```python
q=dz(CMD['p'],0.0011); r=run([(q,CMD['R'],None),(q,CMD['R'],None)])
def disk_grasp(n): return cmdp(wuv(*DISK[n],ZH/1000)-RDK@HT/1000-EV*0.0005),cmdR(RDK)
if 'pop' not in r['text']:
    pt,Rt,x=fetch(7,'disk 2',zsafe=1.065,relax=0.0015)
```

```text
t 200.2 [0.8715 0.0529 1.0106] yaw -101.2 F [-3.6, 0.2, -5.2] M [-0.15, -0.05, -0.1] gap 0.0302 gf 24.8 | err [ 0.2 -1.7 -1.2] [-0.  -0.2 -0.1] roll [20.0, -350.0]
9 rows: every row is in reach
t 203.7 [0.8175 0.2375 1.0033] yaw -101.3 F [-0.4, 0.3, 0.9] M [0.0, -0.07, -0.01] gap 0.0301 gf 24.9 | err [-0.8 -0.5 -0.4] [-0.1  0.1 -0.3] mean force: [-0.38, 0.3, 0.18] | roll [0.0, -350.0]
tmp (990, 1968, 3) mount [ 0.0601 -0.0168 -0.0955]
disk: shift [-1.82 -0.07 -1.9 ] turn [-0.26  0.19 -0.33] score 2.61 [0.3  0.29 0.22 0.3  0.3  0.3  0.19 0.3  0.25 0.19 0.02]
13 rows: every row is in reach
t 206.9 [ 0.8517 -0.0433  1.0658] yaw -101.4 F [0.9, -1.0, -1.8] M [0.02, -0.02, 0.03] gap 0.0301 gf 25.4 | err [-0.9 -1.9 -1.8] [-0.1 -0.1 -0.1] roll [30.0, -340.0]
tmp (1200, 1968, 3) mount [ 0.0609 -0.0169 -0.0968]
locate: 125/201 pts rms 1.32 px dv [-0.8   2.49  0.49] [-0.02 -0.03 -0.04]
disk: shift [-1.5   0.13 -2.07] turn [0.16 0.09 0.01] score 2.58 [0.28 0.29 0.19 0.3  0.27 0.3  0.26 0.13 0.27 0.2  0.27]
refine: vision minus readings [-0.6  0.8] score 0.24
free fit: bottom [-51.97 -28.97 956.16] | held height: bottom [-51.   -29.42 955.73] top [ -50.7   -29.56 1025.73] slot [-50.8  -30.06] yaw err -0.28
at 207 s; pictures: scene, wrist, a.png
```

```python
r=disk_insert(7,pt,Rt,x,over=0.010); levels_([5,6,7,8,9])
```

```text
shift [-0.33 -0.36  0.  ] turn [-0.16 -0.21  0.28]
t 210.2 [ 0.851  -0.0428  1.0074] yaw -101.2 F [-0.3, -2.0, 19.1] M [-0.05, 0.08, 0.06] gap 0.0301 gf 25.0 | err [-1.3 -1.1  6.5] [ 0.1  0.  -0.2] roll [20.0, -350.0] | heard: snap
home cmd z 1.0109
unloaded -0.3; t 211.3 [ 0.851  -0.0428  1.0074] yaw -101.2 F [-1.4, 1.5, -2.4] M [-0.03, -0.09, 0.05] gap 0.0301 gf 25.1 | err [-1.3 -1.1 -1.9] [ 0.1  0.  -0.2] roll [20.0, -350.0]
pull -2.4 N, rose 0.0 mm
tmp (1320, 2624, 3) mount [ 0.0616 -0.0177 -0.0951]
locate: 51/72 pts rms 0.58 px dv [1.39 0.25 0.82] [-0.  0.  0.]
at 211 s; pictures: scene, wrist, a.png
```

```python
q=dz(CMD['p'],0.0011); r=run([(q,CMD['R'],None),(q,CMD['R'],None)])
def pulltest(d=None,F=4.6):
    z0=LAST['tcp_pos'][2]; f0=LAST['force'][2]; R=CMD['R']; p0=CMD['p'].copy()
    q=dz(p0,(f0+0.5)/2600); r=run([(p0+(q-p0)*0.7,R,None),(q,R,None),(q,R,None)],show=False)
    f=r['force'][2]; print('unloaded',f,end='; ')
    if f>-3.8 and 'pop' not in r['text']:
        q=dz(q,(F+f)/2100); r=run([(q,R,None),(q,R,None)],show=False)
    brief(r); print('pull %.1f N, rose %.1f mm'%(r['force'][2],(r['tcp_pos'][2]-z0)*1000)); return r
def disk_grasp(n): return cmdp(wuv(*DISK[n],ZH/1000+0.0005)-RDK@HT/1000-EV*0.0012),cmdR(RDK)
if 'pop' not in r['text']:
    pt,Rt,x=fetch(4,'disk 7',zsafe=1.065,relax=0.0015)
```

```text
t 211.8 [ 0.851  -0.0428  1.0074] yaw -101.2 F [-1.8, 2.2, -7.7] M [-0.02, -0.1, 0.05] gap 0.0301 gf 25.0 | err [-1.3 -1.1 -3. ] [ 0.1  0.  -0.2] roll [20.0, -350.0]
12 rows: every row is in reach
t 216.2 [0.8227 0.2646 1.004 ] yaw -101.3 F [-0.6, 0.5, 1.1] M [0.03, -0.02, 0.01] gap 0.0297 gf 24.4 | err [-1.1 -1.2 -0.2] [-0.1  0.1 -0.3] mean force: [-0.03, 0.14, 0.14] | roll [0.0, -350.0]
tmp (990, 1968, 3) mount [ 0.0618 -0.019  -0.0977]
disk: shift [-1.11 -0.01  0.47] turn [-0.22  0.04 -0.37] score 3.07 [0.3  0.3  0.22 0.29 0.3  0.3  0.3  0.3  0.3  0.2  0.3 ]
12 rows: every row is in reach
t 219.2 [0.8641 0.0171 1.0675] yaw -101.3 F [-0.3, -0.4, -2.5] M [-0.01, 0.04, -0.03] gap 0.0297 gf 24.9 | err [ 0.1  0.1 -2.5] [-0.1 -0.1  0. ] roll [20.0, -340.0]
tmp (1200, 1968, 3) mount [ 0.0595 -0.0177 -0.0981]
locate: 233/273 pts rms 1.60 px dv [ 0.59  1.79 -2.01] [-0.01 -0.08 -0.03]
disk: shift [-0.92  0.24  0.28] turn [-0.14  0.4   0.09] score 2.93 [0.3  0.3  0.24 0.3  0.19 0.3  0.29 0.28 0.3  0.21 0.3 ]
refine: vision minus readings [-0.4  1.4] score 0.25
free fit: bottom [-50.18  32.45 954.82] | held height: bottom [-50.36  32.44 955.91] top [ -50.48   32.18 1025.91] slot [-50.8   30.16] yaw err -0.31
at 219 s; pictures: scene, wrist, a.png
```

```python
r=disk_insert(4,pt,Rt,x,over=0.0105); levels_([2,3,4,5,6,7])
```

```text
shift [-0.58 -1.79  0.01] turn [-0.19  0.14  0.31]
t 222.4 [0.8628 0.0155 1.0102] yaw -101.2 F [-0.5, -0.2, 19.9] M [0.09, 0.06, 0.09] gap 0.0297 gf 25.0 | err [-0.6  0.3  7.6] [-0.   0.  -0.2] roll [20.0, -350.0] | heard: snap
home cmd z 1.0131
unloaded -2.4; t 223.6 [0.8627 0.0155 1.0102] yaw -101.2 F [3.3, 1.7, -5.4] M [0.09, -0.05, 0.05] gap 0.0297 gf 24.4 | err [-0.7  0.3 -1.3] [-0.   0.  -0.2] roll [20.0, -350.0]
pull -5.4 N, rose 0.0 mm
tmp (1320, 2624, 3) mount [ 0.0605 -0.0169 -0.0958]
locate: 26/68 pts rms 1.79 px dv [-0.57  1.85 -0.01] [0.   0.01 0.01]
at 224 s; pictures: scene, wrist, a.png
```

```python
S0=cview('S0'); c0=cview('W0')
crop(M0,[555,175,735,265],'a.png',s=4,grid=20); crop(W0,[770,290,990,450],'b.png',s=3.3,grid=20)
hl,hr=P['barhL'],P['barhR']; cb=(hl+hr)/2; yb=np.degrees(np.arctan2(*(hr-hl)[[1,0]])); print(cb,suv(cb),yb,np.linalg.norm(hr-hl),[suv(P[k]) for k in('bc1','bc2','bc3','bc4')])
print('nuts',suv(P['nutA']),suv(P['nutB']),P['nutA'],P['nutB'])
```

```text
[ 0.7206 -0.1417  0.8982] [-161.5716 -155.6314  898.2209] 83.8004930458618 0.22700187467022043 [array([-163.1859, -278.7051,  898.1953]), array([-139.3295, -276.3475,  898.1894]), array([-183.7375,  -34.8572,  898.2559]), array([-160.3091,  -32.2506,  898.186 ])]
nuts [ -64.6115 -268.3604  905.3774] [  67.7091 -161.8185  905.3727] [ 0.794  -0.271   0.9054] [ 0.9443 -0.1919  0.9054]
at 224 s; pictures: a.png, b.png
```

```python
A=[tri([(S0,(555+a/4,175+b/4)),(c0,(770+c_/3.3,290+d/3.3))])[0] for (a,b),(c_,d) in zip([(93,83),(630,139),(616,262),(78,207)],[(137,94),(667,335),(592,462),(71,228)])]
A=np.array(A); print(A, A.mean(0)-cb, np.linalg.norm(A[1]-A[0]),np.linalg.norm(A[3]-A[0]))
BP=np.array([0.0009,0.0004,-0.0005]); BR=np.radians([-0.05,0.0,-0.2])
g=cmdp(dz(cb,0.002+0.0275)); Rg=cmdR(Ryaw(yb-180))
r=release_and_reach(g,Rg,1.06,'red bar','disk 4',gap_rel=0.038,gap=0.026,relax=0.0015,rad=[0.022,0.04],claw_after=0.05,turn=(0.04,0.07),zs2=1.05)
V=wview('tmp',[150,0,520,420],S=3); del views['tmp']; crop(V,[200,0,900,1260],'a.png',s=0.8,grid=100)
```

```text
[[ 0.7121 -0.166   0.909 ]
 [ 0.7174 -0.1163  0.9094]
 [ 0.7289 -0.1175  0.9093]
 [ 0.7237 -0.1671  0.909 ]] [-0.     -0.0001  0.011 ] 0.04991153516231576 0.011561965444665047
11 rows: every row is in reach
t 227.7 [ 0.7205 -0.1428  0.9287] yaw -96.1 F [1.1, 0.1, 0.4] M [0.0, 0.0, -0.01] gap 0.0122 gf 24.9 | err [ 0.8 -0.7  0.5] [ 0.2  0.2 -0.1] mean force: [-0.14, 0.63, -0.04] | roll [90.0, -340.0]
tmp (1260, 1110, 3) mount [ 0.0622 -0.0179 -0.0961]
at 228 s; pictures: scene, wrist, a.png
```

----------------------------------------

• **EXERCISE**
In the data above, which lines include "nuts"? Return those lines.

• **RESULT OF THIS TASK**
print('nuts',suv(P['nutA']),suv(P['nutB']),P['nutA'],P['nutB'])
nuts [ -64.6115 -268.3604  905.3774] [  67.7091 -161.8185  905.3727] [ 0.794  -0.271   0.9054] [ 0.9443 -0.1919  0.9054]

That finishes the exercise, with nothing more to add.